On April 12, 1897, the city had its first election under the ward system. Beginning in 1899, municipal elections would be only held every two years

| Name | Beginning of term | End of term |
|---|---|---|
| George W. Dorn | 1872 | 1873 |
| Hiram Batchelder | 1873 | 1876 |
| Charles Ball | 1876 | 1879 |
| Newman Johnson | 1879 | 1882 |
| Charles Ball | 1882 | 1885 |
| George Snook | 1885 | 1886 |
| James Davison | 1886 | 1888 |
| Michael Mery | 1888 | 1889 |
| John Wayland | 1889 | 1890 |
| Michael Mery | 1890 | 1891 |
| Jonas Hoyl | 1891 | 1892 |
| George Snook | 1892 | 1894 |
| Frederick C. Williams | 1895 | 1897 |
| J. Ellis Rodley^{[a]} | 1897 | 1899 |
| Oliver Lovell Clark | 1899 | 1907 |
| William Robbie | 1907 | 1919 |
| Sherman Reynolds | 1919 | 1923 |

== Mayors from 1923 to 1996 ==
On June 4, 1921, an election was held to choose a Board of Freeholders charged with framing a City Charter. On April 16, 1923, at-large elections were reinstated under the charter. Under the charter, the board of trustees was renamed the Chico City Council, and its chair was titled the Mayor.

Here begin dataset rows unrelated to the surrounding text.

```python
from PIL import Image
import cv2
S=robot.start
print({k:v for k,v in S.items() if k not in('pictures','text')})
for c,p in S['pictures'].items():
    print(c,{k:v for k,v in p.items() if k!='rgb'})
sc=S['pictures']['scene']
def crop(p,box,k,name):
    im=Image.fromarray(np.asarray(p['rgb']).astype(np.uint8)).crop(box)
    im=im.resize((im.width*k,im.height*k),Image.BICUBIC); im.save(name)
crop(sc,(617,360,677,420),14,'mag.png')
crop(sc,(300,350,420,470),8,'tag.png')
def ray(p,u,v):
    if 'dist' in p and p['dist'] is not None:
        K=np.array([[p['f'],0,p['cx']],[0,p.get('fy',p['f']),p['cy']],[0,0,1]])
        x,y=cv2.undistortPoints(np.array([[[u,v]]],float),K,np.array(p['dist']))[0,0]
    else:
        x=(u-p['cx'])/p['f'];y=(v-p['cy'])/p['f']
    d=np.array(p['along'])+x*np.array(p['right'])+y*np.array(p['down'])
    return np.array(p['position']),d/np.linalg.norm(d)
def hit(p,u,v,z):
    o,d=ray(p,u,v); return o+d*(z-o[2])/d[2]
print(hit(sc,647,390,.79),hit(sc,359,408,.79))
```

| Name | Beginning of term | End of term |
|---|---|---|
| Clarence Colin Richardson | 1923 | 1927 |
| Archie Robert Waters | 1927 | 1929 |
| Stephen Levi Bainbridge | 1929 | 1933 |
| Othel Kilpatric | 1933 | 1935 |
| John Vaughan | 1935 | 1937 |
| Stephen Levi Bainbridge | 1937 | 1938 |
| Thomas Richards | 1938 | 1939 |
| Frank William Seydel | 1939 | 1941 |
| E.L. Meyers | 1941 | 1943 |
| Earl Bevins | 1943 | 1949 |
| Ted Meriam | 1949 | 1957 |
| Ross Lawler | 1961 | 1963 |
| Harry McGowan | 1963 | 1967 |
| Gordon Casamajor | 1967 | 1971 |
| William Nichols | 1971 | 1973 |
| Eugene Ringel | 1973 | 1975 |
| Ronald Stewart | 1975 | 1977 |
| James Evans | 1979 | 1981 |
| Margaret Worley | 1981 | 1983 |
| Karl Ory | 1983 | 1985 |
| Georgie Willis | 1985 | 1986 |
| Charles Nelson | 1986 | 1988 |
| Shelton Enochs | 1988 | 1990 |
| Mary Andrews | 1990 | 1992 |
| James Owens | 1992 | 1994 |
| Michael McGinnis | 1994 | 1996 |

== Mayors Pro Tempore (1996–1997) ==
In 1996, the recently re-elected council member and Vice Mayor Ted Hubert died prior to being re-sworn in, and more significantly, before the selection of mayor had occurred. The evenly, and deeply divided council stalemated on the selection. At its first meeting on the first Tuesday in December, they named Ted Hubert as honorary mayor. However, the stalemate resulted in a rotating Mayor Pro Tempore system for about six months. The remaining six council members each took turns serving as meeting chair until they appointed Bill Johnston to fill the council vacancy, and Rick Keene mayor. During that period, the following council members served as Mayor Pro Tempore for about two weeks each:

| Name |
|---|
| Rick Keene |
| David Guzzetti |
| Kimberly King |
| Steve Bertagna |
| Coleen Jarvis |
| Mary Andrews |
| Rick Keene |
| David Guzzetti |
| Kimberly King |
| Steve Bertagna |
| Coleen Jarvis |
| Mary Andrews |
| David Guzzetti |
| Rick Keene |
| David Guzzetti |

== Mayors from 1997 to the present ==

| Name | Beginning of term | End of term |
|---|---|---|
| Rick Keene | 1997 | 1998 |
| Steve Bertagna | 1998 | 2000 |
| Dan Herbert | 2000 | 2002 |
| Maureen Kirk | 2002 | 2004 |
| Scott Gruendl | 2004 | 2006 |
| Andrew Holcombe | 2006 | 2008 |
| Ann Schwab | 2008 | 2010 |
| Ann Schwab | 2010 | 2012 |
| Mary Goloff | 2012 | August 6, 2013 |
| Scott Gruendl | August 6, 2013 | December 2014 |
| Mark Sorensen | December 2014 | December 2016 |
| Sean Morgan | December 2016 | December 2018 |
| Randall Stone | December 2018 | March 2020 |
| Ann Schwab | March 25, 2020 | December 2020 |
| Andrew Coolidge | December 8, 2020 | December 4, 2024 |
| Kasey Reynolds | December 4, 2024 | Current |

== See also ==
- History of Chico, California

== Notes ==
- In 1899, Mayor J. Ellis Rodley, was sentenced to 12 years in prison after being found guilty of perjury in the witnessing of a forged will offered for probate. He was granted parole in 1906.